There was something wrong with her voice. I don't remember the conversation. Just the strangeness of it. I wanted to say, swallow, take a breath. She sounded thin. Incomplete. We talked for a while and then at the end:

“Are you all right?”

“Sure I am, sweetheart,” she said. “Why wouldn't I be?”

“No reason,” I said looking at Tess, who had closed her book. “I love you.”

“I love you too.”

That was the end of it. I put the phone back on the cradle. Tess sat across from me on the bed and raised her eyebrows.

“She sounded strange.”

“Strange how?”

I shook my head. I let it stop there. I'd never told her about the bird. Never told her that I imagined sharing it with my mother. She knew sometimes I came up fast. And others I fell. In whatever way one person can know something like that about another.

“Like a lot of people,” I'd told her. “Good days, bad days.”

Maybe she believed it was that simple. Probably not. But we never talked about it then. And in those months we didn't need to.

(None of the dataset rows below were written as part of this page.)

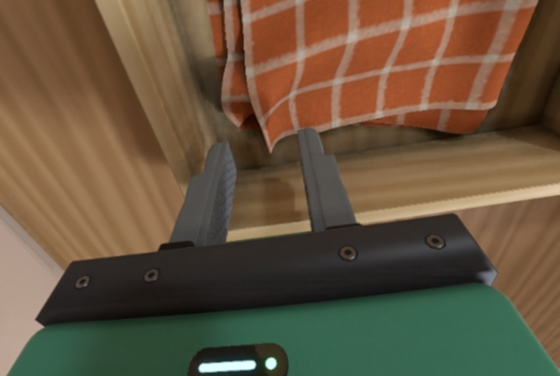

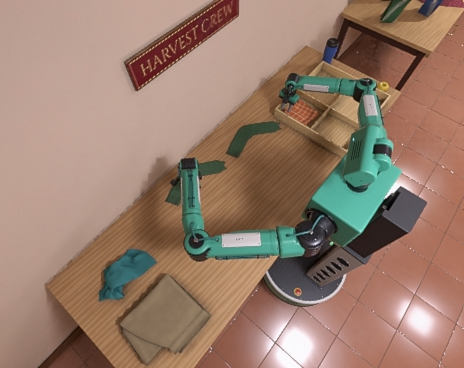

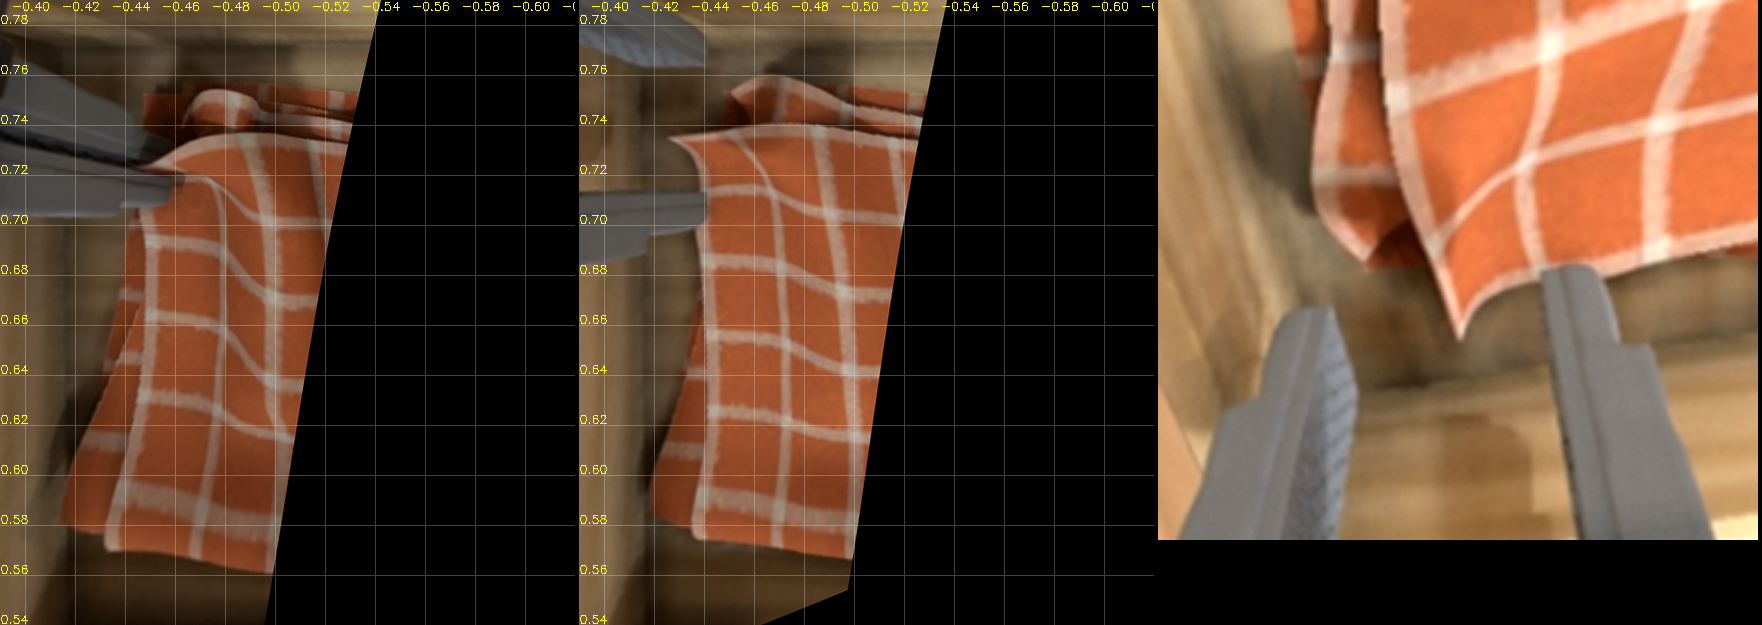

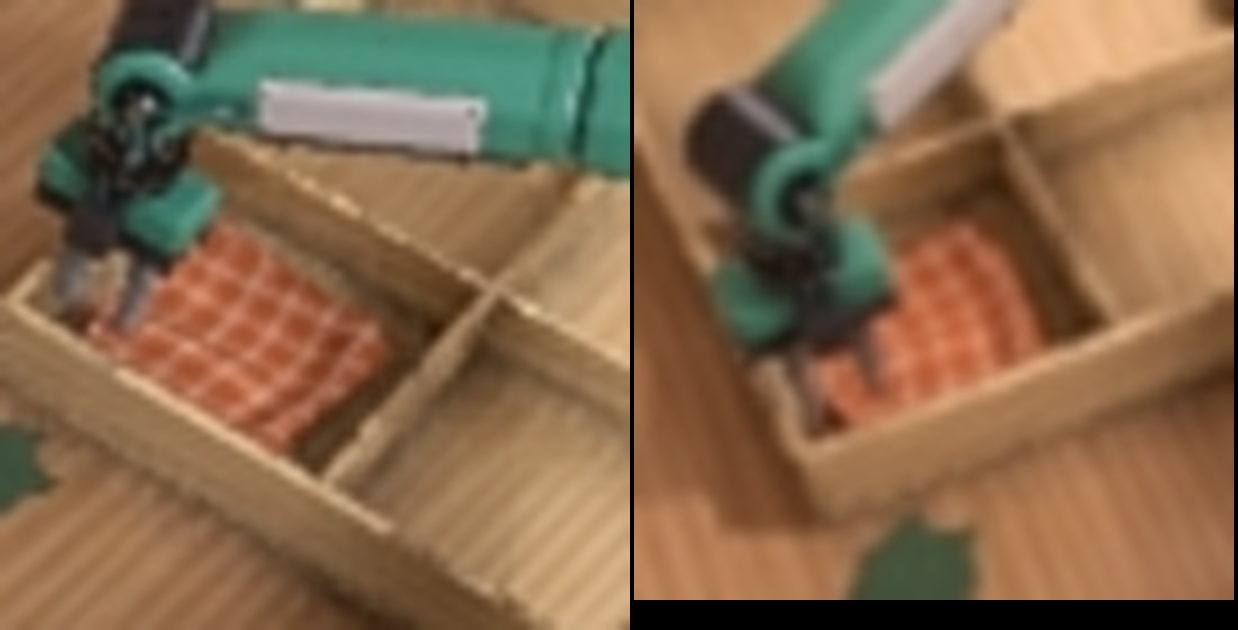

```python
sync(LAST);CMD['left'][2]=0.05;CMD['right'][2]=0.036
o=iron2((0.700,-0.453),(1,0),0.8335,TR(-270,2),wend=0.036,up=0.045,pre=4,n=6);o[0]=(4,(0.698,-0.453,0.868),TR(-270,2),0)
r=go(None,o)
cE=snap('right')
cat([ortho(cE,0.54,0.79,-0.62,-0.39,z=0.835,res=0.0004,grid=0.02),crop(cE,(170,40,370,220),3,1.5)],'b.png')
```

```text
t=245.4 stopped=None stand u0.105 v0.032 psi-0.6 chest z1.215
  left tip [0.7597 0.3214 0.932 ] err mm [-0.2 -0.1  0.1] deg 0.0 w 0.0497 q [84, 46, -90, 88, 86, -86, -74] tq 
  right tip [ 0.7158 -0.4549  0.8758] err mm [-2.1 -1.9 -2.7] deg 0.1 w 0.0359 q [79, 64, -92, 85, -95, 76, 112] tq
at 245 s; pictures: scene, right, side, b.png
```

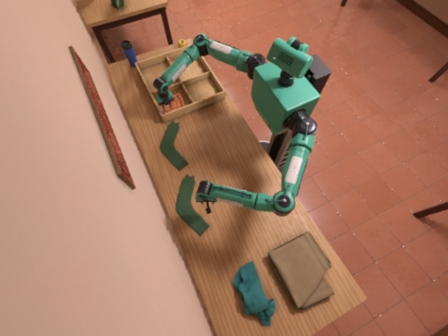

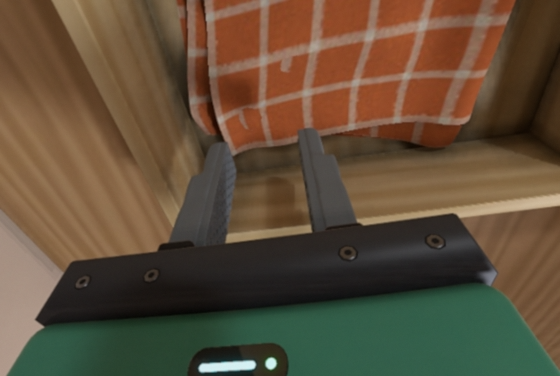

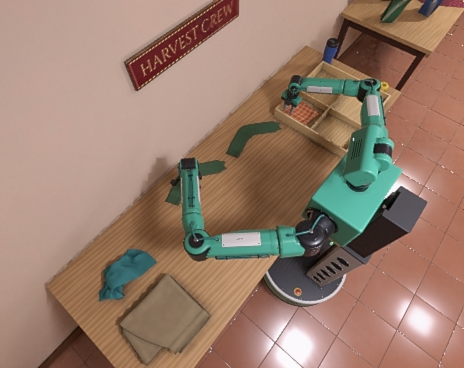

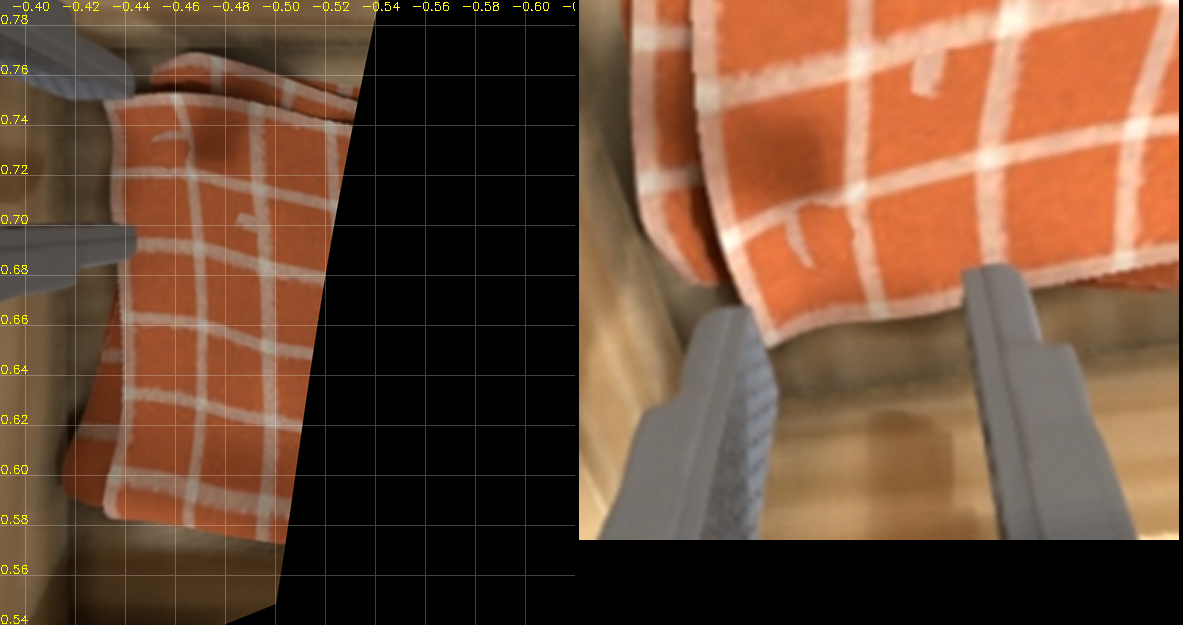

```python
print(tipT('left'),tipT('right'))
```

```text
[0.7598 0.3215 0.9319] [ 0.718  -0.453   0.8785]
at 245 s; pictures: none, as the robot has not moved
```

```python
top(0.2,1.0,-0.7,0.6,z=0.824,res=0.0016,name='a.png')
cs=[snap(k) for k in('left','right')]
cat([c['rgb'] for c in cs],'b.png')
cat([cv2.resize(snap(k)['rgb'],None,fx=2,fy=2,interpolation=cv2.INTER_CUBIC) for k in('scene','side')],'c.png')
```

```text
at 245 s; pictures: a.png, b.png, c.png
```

“Maybe she wasn't feeling well.”

“Maybe,” I said. “Maybe that's all it is.”

17.

M
y mother stands in the middle of the street. Her hair is blowing around her shoulders, across her face, twisting at her throat.

I am sitting on the curb. There is grass in my mouth, but I have forgotten it. I am no longer crying. I am watching her whipping hair, eyes wild and wide and the Carlson brothers in front of her, no older than ten, straddling their bikes.

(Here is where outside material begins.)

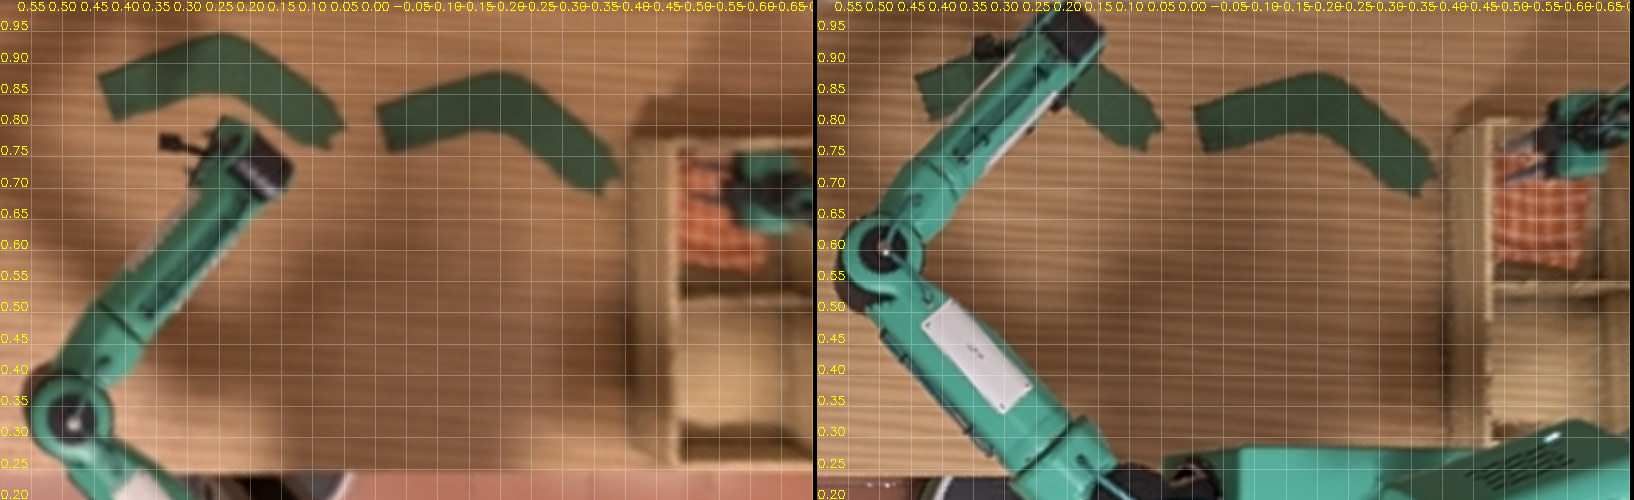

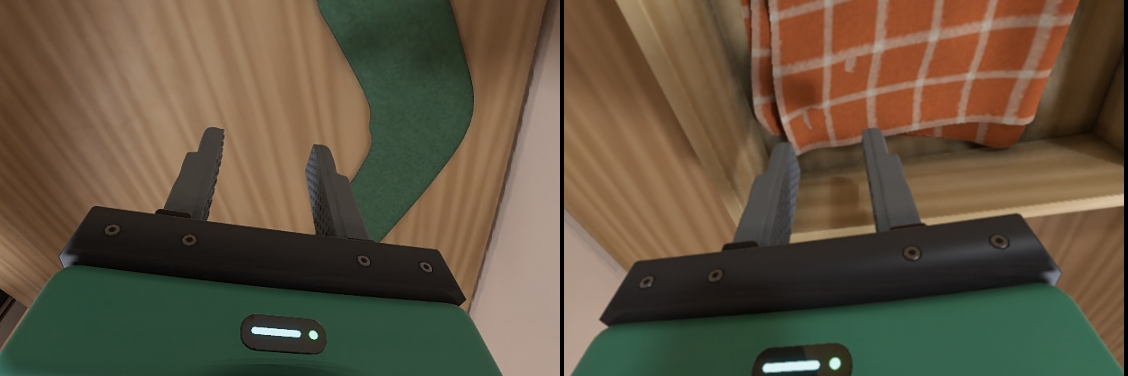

She is screaming, “Look at me. Look at me, goddamn it.”

She is moving toward them. There is a car behind her now.

Chrome bumper.

“Look at me, goddamn it, you little shits.”

She is leaning forward.

“If you ever,” she says, “touch him again. Touch him again.”

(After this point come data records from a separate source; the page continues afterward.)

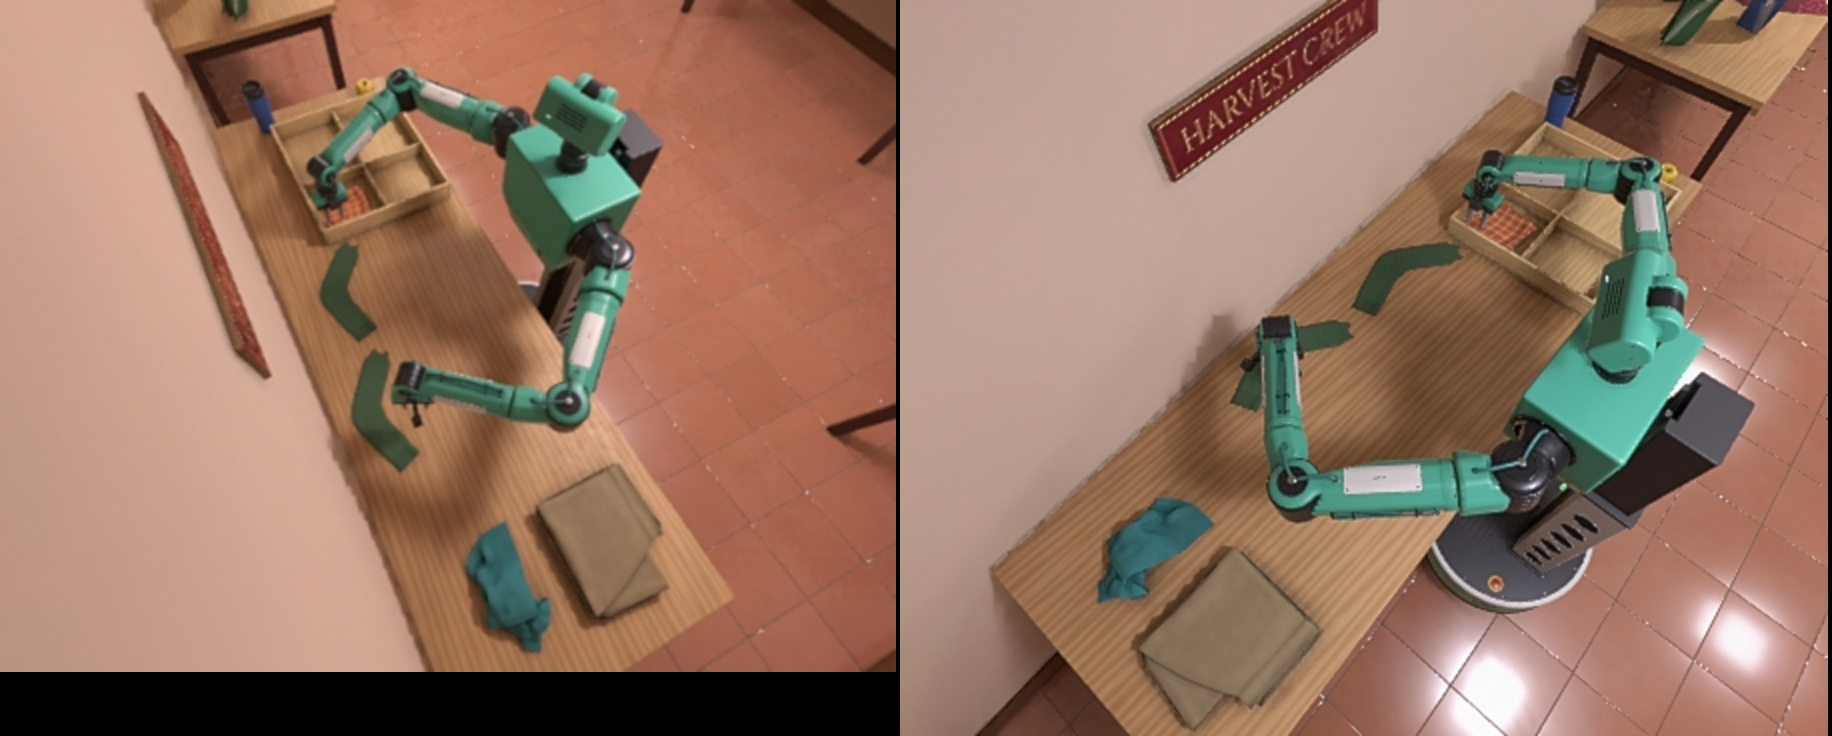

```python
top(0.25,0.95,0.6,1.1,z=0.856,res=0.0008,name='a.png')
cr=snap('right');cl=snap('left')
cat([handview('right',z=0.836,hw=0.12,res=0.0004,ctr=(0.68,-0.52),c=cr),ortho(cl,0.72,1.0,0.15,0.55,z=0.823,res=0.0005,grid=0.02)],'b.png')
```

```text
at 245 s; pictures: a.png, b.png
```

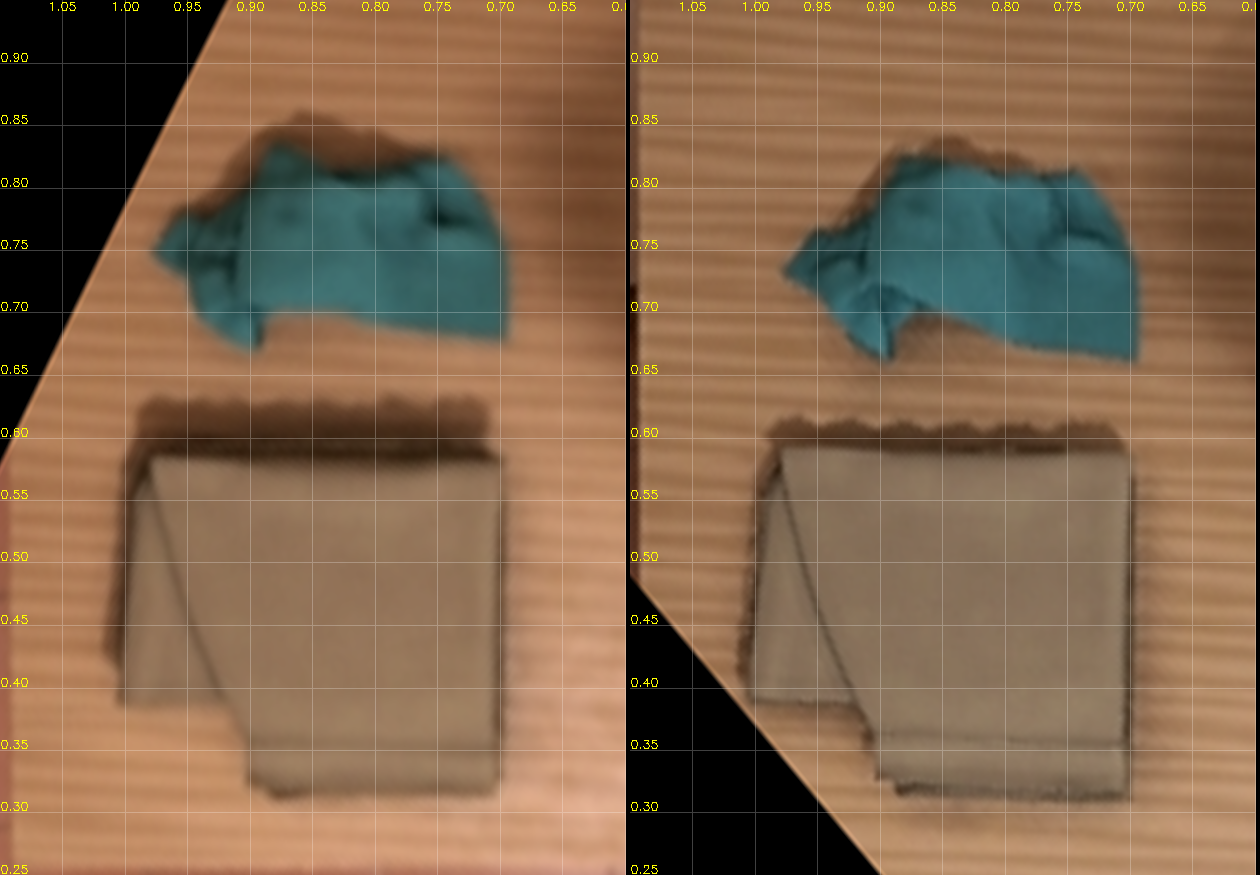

She is bent at the waist, her hands on their handlebars—a red fist on each—the wind is blowing harder. It is fall. Her black hair is snapping at their pink cheeks.

“So help me God. You touch him again. You touch him again. You touch him again.”

Her eyes are unlike anything they've ever been. The driver blows his horn. Her hands come away from the bikes. She faces the car. The Carlson boys are pedaling hard now. They are gone and she is still standing in the street. The wind is at her back. Her hair is blowing toward the car. She does not speak. Only stares at the windshield, at whatever she can see through the shining leaves, the silver sky.

“Mom,” I say, “Mom.”

She turns and walks to me. The man rolls down his window.

“Crazy bitch,” he says as he drives past. “Crazy fucking bitch,” but it's as if she doesn't hear him, doesn't even flinch, and I know she is the stronger one.

She comes and lifts me from the curb and into her arms, even if I'm too old for it, too heavy for her. I don't want to be held. She draws her head back to get a better look at me. We're walking towards the house. I can see Claire so small on the front step watching as we pass.

“Joey,” she says, and pinches a blade of grass from my lip. “Joey,” she whispers as she carries me to the house. “Those little shits,” she whispers, “those little assholes.”